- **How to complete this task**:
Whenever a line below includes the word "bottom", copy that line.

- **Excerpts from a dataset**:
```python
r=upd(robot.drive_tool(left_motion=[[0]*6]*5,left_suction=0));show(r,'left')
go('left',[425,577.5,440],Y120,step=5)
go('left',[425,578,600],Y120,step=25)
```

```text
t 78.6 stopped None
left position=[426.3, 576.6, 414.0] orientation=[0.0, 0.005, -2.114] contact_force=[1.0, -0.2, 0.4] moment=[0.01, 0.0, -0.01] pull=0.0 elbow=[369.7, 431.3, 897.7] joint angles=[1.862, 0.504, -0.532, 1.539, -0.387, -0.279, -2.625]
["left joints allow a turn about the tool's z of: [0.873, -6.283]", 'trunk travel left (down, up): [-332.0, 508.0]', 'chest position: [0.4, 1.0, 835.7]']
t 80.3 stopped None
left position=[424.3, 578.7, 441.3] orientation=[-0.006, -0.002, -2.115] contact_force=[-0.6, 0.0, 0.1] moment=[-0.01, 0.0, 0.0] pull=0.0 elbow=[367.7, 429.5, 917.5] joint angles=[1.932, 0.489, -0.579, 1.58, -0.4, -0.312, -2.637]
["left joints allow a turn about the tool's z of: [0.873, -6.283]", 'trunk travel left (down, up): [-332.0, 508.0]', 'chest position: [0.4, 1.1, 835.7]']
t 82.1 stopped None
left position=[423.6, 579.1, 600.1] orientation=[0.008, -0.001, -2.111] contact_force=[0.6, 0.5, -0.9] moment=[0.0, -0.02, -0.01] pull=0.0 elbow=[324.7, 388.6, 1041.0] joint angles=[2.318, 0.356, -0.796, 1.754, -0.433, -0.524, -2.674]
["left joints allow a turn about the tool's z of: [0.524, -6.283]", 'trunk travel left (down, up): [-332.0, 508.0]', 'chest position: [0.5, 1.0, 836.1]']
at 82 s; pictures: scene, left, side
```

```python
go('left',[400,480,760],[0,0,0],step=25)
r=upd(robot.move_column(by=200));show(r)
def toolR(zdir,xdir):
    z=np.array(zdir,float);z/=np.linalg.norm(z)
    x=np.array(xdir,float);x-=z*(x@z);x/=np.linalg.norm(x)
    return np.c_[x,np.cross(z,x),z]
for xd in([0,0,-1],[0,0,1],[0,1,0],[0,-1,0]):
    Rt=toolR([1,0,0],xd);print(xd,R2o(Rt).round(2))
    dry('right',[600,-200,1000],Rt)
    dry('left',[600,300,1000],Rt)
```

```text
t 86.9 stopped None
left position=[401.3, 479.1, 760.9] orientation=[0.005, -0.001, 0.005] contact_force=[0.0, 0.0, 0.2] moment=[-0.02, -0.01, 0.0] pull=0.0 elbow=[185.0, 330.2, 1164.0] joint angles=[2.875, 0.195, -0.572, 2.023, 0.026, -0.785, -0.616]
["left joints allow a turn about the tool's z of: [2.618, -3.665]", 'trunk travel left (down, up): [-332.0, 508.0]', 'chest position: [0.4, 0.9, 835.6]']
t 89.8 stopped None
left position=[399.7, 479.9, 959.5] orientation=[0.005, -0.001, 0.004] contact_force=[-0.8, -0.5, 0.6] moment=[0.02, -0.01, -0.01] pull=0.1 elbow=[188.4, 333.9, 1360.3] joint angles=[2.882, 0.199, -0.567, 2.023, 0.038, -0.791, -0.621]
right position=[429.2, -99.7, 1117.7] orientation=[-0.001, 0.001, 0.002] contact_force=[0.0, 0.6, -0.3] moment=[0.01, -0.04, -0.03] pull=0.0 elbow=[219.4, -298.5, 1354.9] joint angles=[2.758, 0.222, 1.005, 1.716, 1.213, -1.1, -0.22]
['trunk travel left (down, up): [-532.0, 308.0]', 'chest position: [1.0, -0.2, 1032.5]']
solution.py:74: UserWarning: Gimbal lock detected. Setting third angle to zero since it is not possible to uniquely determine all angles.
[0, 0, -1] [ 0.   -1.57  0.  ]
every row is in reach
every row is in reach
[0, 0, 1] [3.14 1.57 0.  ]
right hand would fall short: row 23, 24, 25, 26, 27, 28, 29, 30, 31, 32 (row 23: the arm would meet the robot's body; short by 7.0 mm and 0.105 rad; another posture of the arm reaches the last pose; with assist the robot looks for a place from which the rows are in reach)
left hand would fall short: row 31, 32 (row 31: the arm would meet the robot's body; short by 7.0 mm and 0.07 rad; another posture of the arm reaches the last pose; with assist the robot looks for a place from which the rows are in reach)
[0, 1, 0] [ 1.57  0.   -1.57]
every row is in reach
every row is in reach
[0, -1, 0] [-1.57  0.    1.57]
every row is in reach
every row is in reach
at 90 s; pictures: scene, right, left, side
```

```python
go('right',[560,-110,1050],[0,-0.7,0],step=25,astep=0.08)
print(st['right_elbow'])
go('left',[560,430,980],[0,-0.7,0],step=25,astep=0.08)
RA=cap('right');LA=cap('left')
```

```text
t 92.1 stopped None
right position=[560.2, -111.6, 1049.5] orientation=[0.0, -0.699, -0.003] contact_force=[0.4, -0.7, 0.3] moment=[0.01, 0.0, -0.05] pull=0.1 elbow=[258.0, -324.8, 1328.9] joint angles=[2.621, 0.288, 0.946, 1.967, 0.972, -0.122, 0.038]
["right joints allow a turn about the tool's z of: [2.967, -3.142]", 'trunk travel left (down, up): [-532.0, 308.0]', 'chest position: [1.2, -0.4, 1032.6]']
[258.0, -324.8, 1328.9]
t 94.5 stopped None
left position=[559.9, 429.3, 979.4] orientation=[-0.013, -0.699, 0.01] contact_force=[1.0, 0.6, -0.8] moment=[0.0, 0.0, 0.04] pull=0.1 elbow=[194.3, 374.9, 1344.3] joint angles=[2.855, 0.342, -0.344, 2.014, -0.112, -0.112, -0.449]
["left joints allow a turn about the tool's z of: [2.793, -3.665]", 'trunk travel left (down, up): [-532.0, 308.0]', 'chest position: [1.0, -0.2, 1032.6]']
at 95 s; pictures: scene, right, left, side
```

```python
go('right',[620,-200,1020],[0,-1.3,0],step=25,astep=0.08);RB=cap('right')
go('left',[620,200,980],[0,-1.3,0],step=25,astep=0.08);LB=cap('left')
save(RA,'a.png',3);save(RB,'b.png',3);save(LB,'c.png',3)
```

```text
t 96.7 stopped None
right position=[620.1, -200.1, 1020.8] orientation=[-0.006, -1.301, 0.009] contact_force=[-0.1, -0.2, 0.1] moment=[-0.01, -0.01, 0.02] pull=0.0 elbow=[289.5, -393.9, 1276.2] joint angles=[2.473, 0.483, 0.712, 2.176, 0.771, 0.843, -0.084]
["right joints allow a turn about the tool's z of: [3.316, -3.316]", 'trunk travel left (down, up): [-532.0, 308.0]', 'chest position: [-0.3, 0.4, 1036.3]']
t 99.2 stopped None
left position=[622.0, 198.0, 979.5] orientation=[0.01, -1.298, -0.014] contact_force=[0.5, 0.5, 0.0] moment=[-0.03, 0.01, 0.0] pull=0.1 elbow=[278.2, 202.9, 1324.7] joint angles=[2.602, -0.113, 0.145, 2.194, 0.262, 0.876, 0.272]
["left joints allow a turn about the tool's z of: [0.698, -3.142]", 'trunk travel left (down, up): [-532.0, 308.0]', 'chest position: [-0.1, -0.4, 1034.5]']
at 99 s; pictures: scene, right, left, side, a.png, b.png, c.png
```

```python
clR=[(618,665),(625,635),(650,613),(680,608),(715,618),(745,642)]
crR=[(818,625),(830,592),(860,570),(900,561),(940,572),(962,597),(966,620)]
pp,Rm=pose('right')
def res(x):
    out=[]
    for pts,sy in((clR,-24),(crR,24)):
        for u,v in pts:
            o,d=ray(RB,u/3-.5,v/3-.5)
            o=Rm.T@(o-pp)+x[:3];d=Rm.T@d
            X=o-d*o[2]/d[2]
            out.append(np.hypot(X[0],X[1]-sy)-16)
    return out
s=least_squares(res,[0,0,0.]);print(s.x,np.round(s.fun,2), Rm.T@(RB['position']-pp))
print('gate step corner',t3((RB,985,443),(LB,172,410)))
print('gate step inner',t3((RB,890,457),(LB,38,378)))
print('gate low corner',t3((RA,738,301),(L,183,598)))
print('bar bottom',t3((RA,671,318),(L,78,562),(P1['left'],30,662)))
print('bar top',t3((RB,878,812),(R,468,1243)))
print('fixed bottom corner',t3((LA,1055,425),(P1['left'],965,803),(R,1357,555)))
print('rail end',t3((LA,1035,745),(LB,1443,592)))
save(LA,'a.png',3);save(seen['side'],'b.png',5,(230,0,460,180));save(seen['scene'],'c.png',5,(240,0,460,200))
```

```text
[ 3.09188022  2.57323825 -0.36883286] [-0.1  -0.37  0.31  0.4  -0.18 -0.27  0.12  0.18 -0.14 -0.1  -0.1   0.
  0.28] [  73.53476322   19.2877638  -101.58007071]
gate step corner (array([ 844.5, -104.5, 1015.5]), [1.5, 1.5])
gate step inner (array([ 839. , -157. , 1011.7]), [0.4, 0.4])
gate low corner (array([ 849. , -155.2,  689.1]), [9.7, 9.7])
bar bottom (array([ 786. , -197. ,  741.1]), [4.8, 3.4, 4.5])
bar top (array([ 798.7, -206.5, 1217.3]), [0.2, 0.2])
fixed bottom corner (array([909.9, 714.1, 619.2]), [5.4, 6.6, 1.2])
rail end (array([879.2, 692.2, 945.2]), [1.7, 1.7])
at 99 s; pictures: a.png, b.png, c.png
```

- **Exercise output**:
print('bar bottom',t3((RA,671,318),(L,78,562),(P1['left'],30,662)))
print('fixed bottom corner',t3((LA,1055,425),(P1['left'],965,803),(R,1357,555)))
bar bottom (array([ 786. , -197. ,  741.1]), [4.8, 3.4, 4.5])
fixed bottom corner (array([909.9, 714.1, 619.2]), [5.4, 6.6, 1.2])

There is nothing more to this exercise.